The Penny Dreadful set is the one to which he's most eager to return, once film and TV production resumes and the show receives a second season order. "It's a really impeccably cast wonderful group of diverse actors," he says, including Danny Zovatto, who plays Michener's on-screen partner, as well as "one-woman repertory company" Natalie Dormer. "They're tremendously talented people and on a daily basis I was knocked out by their talent."

Below is a full list of what we discussed — do check out the video above, if only because Lane is a gifted storyteller with a real knack for impressions (and he's not above making fart noises).

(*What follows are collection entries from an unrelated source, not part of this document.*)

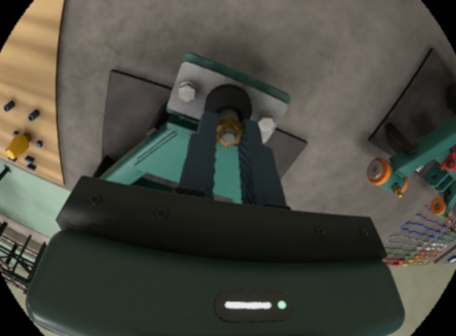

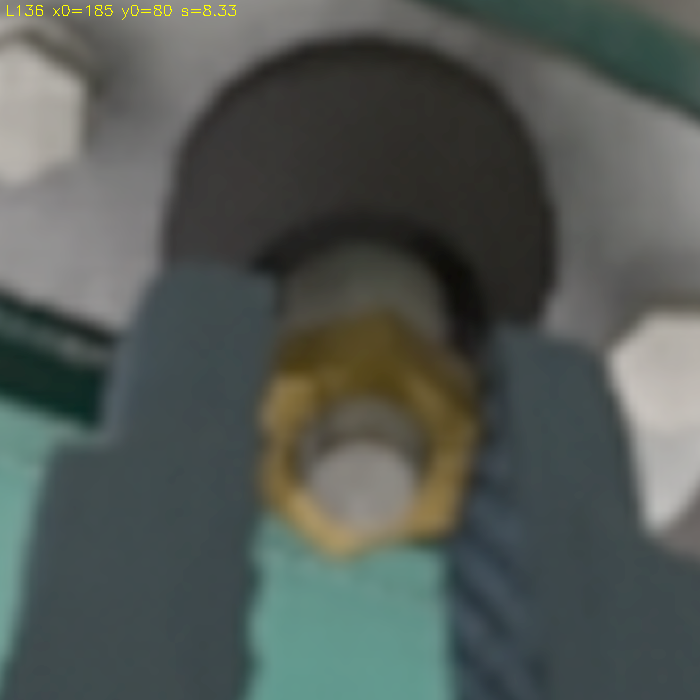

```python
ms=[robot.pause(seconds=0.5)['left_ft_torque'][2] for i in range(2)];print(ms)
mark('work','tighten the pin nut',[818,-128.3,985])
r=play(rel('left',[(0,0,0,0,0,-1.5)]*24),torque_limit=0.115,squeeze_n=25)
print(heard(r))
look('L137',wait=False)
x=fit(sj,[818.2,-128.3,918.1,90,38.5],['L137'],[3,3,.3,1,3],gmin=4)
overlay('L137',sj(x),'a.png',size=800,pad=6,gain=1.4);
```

  • How Mike Nichols spent months trying to convince him to take his breakout screen role in The Birdcage.
  • Ernie Sabella's special way of cheering him up, during long mornings of recording dialogue for The Lion King.
  • His less-than-fond feelings regarding Don Bluth and Gary Goldman's ill-fated animated sci-fi adventure Titan A.E.
  • Why he feels that it's going to be a long time before Broadway reopens.
  • And perhaps a few thoughts about the current sitting president and how his administration has handled the ongoing Covid-19 crisis.

Penny Dreadful: City of Angels airs Sundays on Showtime.